Deutschland ist schon lange ein Einwanderungsland. Durch den Anstieg der Flüchtlingszahlen seit 2014 ist dies noch deutlicher geworden. Menschen, die gleichzeitig eine familiäre Migrations- und Fluchtgeschichte sowie eine Behinderung haben, sind aber erst seit einigen Jahren verstärkt in den Fokus der Aufmerksamkeit von Einrichtungen und Diensten der Behindertenhilfe gerückt.

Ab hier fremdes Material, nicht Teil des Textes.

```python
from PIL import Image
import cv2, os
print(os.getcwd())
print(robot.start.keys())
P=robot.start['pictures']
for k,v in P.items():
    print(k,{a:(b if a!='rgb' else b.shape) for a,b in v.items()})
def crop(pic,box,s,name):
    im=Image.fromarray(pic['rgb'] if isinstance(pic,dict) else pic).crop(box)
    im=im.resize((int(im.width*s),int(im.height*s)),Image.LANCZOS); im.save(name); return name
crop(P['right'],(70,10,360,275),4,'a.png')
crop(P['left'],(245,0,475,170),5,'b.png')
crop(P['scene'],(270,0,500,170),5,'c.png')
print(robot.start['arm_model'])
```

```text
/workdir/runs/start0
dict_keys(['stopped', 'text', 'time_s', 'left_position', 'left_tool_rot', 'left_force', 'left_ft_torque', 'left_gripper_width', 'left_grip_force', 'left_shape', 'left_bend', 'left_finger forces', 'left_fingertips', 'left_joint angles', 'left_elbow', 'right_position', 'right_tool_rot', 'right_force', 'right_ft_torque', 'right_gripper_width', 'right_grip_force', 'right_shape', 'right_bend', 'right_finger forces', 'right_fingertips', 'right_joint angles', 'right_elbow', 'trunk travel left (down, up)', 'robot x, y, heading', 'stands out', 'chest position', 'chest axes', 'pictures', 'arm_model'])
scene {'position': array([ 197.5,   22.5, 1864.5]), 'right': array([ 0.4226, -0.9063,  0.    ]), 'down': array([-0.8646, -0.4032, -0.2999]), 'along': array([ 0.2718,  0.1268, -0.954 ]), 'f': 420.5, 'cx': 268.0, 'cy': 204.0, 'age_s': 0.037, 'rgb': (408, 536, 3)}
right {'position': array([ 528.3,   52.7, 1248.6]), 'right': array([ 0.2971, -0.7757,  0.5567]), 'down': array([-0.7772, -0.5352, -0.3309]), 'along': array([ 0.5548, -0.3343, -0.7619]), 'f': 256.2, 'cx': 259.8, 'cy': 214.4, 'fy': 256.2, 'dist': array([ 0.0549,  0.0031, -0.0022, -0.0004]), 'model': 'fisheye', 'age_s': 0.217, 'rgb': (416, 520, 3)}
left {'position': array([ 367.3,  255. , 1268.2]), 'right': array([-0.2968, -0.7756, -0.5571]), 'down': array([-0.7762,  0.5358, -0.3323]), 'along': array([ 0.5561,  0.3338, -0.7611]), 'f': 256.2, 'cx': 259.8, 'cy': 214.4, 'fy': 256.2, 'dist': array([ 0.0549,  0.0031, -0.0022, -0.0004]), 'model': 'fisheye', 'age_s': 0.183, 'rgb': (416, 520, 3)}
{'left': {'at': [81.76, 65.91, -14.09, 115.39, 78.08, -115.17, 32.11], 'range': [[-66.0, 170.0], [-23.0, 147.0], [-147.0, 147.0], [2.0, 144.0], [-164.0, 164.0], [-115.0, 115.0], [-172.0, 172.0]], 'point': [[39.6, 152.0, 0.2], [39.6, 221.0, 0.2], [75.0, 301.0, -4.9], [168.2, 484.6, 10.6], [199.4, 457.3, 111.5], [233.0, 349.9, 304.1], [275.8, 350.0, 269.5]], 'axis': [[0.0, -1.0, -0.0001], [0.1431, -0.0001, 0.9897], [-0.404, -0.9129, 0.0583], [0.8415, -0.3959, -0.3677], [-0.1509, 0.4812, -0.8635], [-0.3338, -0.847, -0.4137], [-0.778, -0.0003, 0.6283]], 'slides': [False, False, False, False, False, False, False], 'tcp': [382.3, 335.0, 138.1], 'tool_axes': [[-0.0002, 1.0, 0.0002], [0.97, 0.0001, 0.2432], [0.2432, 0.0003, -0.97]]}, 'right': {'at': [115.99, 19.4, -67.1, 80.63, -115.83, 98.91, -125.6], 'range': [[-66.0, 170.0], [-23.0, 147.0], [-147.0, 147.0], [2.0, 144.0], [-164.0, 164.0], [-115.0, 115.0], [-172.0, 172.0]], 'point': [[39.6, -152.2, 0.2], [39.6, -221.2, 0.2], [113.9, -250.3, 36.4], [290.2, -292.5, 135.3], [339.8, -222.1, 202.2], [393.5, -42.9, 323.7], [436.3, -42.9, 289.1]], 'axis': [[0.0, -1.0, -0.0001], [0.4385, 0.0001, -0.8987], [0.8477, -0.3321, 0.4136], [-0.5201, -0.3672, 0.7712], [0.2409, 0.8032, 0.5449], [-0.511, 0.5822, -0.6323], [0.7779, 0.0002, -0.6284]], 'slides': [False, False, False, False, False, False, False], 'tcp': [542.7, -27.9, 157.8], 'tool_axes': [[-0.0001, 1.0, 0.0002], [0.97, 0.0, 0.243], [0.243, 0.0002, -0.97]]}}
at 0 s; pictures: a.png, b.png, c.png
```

Dabei geht es vor allem um folgende Fragen:
Sind Menschen mit Zuwanderungs- und Fluchtgeschichten in den Einrichtungen angemessen repräsentiert und werden sie durch die bestehenden Angebote erreicht?
Welche Kompetenzen und Vorgehensweisen können Mitarbeiterinnen und Mitarbeiter der Einrichtungen entwickeln, um Kommunikationsprobleme und Missverständnisse zu bearbeiten, die durch Sprachbarrieren und unterschiedliche kulturelle und religiöse Vorstellungen entstehen?
Die Veranstaltung ist als Grundlagenseminar für alle Führungs- und Fachkräfte aus Diensten und Einrichtungen der Behindertenhilfe geeignet, die erste systematische Schritte zur interkulturellen Öffnung und zum kultursensiblen Arbeiten entwickeln wollen.

Ihr Nutzen
Vermittlung grundlegender Kenntnisse zur Versorgungslage, Teilhabe und Lebenssituation von zugewanderten Familien mit behinderten Angehörigen
Sensibilisierung für potenzielle Barrieren, die den Zugang zu Angeboten der Behindertenhilfe für diese Zielgruppen erschweren
Vermittlung eines Verständnisses von interkultureller Öffnung als strategischem Prozess der Organisationsentwicklung
Vermittlung von kultursensiblen und diversitätsbewussten Vorgehensweisen durch Beispiele guter Praxis

Methoden
Kurzreferate, praktische Übungen, Arbeit in Kleingruppen, Vermittlung von gelungenen Praxisbeispielen und geeigneten Arbeitshilfen



Kooperationsveranstaltung der Landesverbände Baden-Württemberg, Bayern und Rheinland-Pfalz der Lebenshilfe
Zielgruppe
Mitarbeiter/innen aus Einrichtungen der Behindertenhilfe, Beratende an der Schnittstelle Migration, Flucht und Behinderung
Leitung
Dr. phil. Susanne Schwalgin, Ethnologin, Beratung und Weiterbildung zu interkultureller Öffnung und kultursensibler Arbeit
Termine
17.04. – 18.04.2018
Dauer
Lehrgangsreihe mit 10 Modulen, 8 Praxis- und 4 Coachingtagen
Abschluss mit Zertifikat
Ort
Erlangen
Kosten
€ 290,00 (zzgl. Kosten für Verpflegung und Übernachtung)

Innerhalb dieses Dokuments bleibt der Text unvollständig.